Abstract
A preliminary work of our study was published at IJCAI’21 [47], which is substantially extended in the following aspects: (1) In Section 1, we analyze the necessity of introducing item attributes for detecting unreliable instances, together with the problems and challenges that attributes may bring in. (2) In Section 2, we add discussions about the limitations of existing attribute-aware recommender systems (Section 2.2) and denoising methods (Section 2.3) in the context of detecting unreliable instances. (3) In Section 4.2, we further conduct an in-depth analysis at the attribute level to demonstrate the capability of attributes for rectifying instance loss and uncertainty, as well as the disturbance caused by attributes. (4) We generalize BERD to a generic framework BERD+ in Section 5.1, equipped with novel modules, i.e., HU-GCN (Section 5.2) and EPE (Section 5.4), which properly incorporate item attributes while reducing their disturbance for rectifying instance uncer tainty (Section 5.5) and loss (Section 5.6).
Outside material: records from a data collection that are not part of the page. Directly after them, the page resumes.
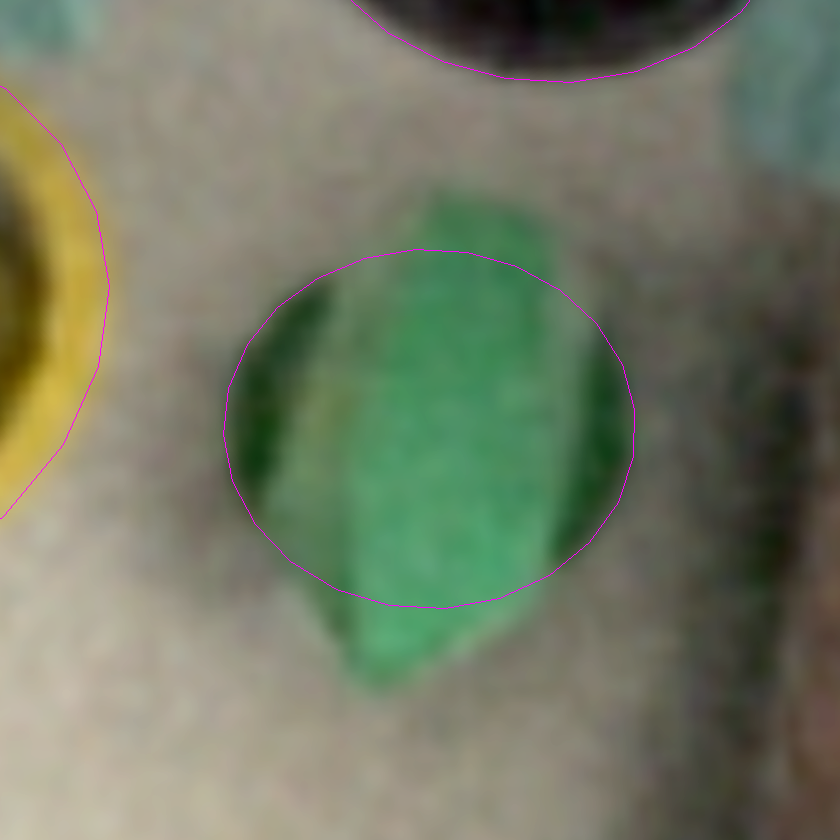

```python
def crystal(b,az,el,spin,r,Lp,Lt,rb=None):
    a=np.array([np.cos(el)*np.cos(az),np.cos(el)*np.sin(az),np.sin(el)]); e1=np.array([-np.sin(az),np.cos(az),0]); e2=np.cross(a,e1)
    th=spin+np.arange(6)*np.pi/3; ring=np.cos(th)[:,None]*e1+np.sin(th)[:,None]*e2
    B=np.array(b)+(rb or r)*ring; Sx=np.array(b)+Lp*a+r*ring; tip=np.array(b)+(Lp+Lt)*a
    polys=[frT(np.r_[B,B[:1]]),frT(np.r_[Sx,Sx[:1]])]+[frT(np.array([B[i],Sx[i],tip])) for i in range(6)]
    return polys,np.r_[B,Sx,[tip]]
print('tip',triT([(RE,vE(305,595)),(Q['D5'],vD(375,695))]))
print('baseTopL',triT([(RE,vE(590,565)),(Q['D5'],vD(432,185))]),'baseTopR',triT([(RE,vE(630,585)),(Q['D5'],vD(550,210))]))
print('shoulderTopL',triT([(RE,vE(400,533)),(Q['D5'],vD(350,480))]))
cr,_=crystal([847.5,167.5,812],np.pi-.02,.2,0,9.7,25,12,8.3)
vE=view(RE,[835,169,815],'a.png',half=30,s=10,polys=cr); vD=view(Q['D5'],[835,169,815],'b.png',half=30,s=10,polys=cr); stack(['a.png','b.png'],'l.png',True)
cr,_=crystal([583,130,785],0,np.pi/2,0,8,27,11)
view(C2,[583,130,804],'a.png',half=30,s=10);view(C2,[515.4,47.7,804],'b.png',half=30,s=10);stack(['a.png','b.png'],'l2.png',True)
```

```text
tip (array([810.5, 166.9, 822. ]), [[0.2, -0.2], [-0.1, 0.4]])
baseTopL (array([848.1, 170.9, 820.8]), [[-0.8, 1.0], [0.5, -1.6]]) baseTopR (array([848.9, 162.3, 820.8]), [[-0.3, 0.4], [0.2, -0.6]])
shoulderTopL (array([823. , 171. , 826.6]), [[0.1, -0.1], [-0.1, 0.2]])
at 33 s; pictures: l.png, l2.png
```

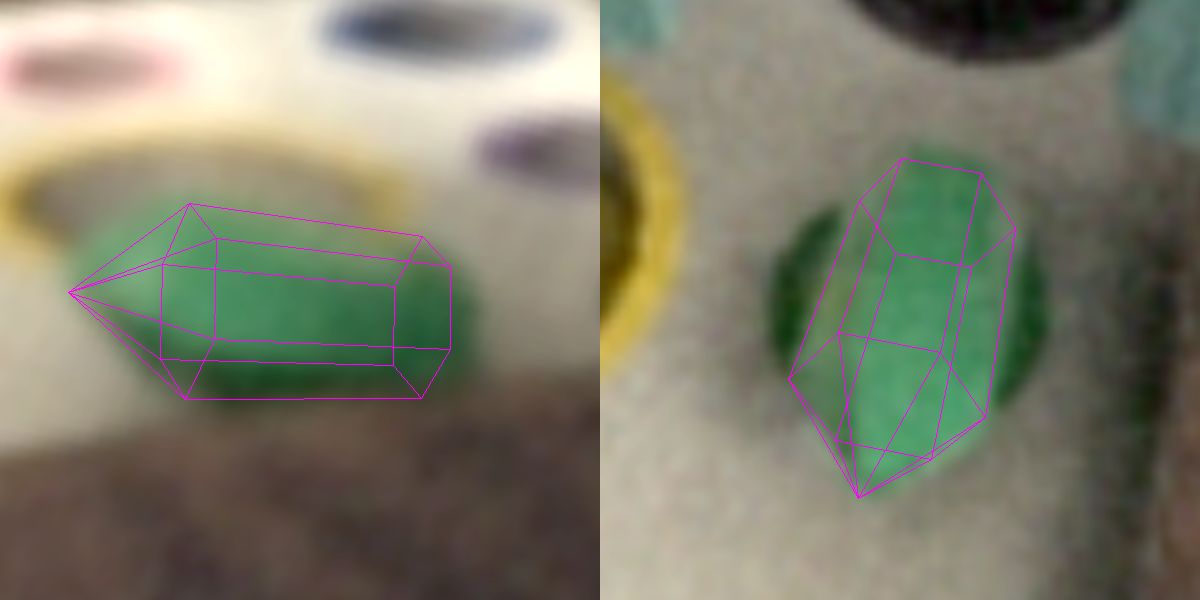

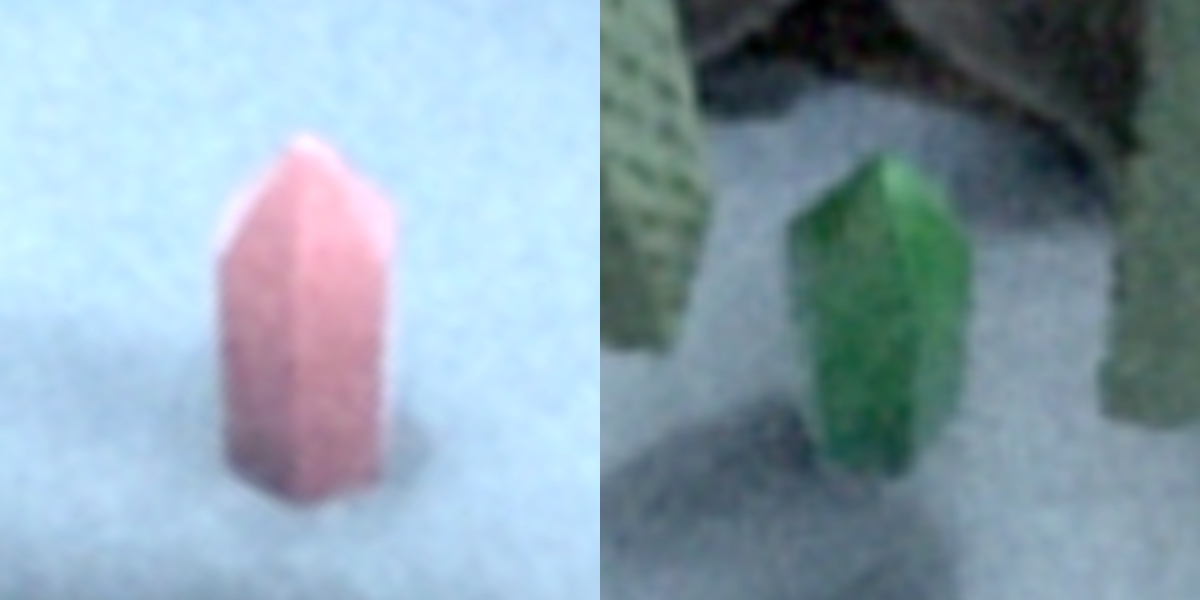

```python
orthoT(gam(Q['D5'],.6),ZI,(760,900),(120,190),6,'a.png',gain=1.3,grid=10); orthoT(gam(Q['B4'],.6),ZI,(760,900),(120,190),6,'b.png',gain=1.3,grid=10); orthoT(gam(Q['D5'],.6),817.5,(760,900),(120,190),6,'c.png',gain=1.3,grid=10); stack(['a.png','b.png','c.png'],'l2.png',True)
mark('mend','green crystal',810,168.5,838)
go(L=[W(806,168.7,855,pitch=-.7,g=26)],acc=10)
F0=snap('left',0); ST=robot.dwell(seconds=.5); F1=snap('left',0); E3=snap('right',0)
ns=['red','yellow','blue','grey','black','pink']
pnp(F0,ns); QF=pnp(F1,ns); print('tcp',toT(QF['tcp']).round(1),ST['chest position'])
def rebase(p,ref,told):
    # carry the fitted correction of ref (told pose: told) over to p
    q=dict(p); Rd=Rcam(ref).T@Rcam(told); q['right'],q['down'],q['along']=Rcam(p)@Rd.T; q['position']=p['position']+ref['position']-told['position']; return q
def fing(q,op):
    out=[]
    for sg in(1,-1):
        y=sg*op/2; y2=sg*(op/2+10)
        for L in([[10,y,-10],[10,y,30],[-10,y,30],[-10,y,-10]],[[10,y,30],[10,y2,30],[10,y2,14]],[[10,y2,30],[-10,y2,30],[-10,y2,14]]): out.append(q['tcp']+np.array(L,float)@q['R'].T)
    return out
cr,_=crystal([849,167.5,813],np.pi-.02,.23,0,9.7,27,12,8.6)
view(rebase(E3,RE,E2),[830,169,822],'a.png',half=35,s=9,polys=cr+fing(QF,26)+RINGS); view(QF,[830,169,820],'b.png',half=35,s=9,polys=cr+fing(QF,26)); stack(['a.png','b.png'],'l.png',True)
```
The generic BERD+ can be flexibly plugged into existing SRSs for performance enhanced recommendation via eliminating unreliable data. (5) In Section 6.2, we apply our BERD+ framework to seven state-of-the-art SRSs on five real-world datasets to illustrate its superiority. (6) To avoid unfair comparison caused by item attributes, we build and compare with the baseline that combines the original BERD and an advanced attribute-aware recommender system, KSR [19]. (7) For more comprehensive comparison, in Section 6.2.2, we compare BRED+ with two state-of-the-art denoising approaches; in Section 6.2.3, to examine the efficacy of HU-GCN and EPE, we compare HU-GCN with various attribute embedding techniques, i.e., variants of graph neural networks, and compare EPE with different attribute fusing methods, i.e., adding, concatenation, and weighted sum. (8) In Section 6.2.4, a detailed ablation study is conducted to verify the effectiveness of each module of BERD+. (9) In Sections 6.2.6 and 6.2.7, we visualize the instance loss and uncertainty, together with a case study, showcasing the effectiveness of our proposed BERD+.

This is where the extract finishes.